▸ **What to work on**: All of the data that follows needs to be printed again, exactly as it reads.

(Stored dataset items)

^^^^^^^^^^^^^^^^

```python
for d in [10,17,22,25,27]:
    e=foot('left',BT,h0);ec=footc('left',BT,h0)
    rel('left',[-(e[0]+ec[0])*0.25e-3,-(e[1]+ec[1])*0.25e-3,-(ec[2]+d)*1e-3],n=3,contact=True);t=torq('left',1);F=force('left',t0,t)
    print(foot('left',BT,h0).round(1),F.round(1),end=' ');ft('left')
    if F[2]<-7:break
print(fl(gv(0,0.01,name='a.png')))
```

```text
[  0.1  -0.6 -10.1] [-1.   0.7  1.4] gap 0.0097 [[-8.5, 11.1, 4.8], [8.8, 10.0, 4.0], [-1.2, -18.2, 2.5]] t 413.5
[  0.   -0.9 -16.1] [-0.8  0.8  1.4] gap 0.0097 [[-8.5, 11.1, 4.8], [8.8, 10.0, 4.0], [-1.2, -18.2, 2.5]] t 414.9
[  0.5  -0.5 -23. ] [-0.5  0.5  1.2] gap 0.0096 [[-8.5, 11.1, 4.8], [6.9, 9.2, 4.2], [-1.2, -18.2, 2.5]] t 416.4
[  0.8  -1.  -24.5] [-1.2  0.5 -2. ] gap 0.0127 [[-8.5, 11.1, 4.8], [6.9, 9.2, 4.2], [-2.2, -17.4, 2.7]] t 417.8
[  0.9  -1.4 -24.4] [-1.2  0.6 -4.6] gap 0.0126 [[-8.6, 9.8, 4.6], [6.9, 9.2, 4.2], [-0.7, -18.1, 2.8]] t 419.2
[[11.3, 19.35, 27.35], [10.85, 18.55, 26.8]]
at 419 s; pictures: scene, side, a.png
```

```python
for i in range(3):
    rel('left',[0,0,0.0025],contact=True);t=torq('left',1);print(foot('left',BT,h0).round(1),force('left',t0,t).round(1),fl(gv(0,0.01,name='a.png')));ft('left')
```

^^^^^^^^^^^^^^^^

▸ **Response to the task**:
```python
for d in [10,17,22,25,27]:
    e=foot('left',BT,h0);ec=footc('left',BT,h0)
    rel('left',[-(e[0]+ec[0])*0.25e-3,-(e[1]+ec[1])*0.25e-3,-(ec[2]+d)*1e-3],n=3,contact=True);t=torq('left',1);F=force('left',t0,t)
    print(foot('left',BT,h0).round(1),F.round(1),end=' ');ft('left')
    if F[2]<-7:break
print(fl(gv(0,0.01,name='a.png')))
```

```text
[  0.1  -0.6 -10.1] [-1.   0.7  1.4] gap 0.0097 [[-8.5, 11.1, 4.8], [8.8, 10.0, 4.0], [-1.2, -18.2, 2.5]] t 413.5
[  0.   -0.9 -16.1] [-0.8  0.8  1.4] gap 0.0097 [[-8.5, 11.1, 4.8], [8.8, 10.0, 4.0], [-1.2, -18.2, 2.5]] t 414.9
[  0.5  -0.5 -23. ] [-0.5  0.5  1.2] gap 0.0096 [[-8.5, 11.1, 4.8], [6.9, 9.2, 4.2], [-1.2, -18.2, 2.5]] t 416.4
[  0.8  -1.  -24.5] [-1.2  0.5 -2. ] gap 0.0127 [[-8.5, 11.1, 4.8], [6.9, 9.2, 4.2], [-2.2, -17.4, 2.7]] t 417.8
[  0.9  -1.4 -24.4] [-1.2  0.6 -4.6] gap 0.0126 [[-8.6, 9.8, 4.6], [6.9, 9.2, 4.2], [-0.7, -18.1, 2.8]] t 419.2
[[11.3, 19.35, 27.35], [10.85, 18.55, 26.8]]
at 419 s; pictures: scene, side, a.png
```

```python
for i in range(3):
    rel('left',[0,0,0.0025],contact=True);t=torq('left',1);print(foot('left',BT,h0).round(1),force('left',t0,t).round(1),fl(gv(0,0.01,name='a.png')));ft('left')
```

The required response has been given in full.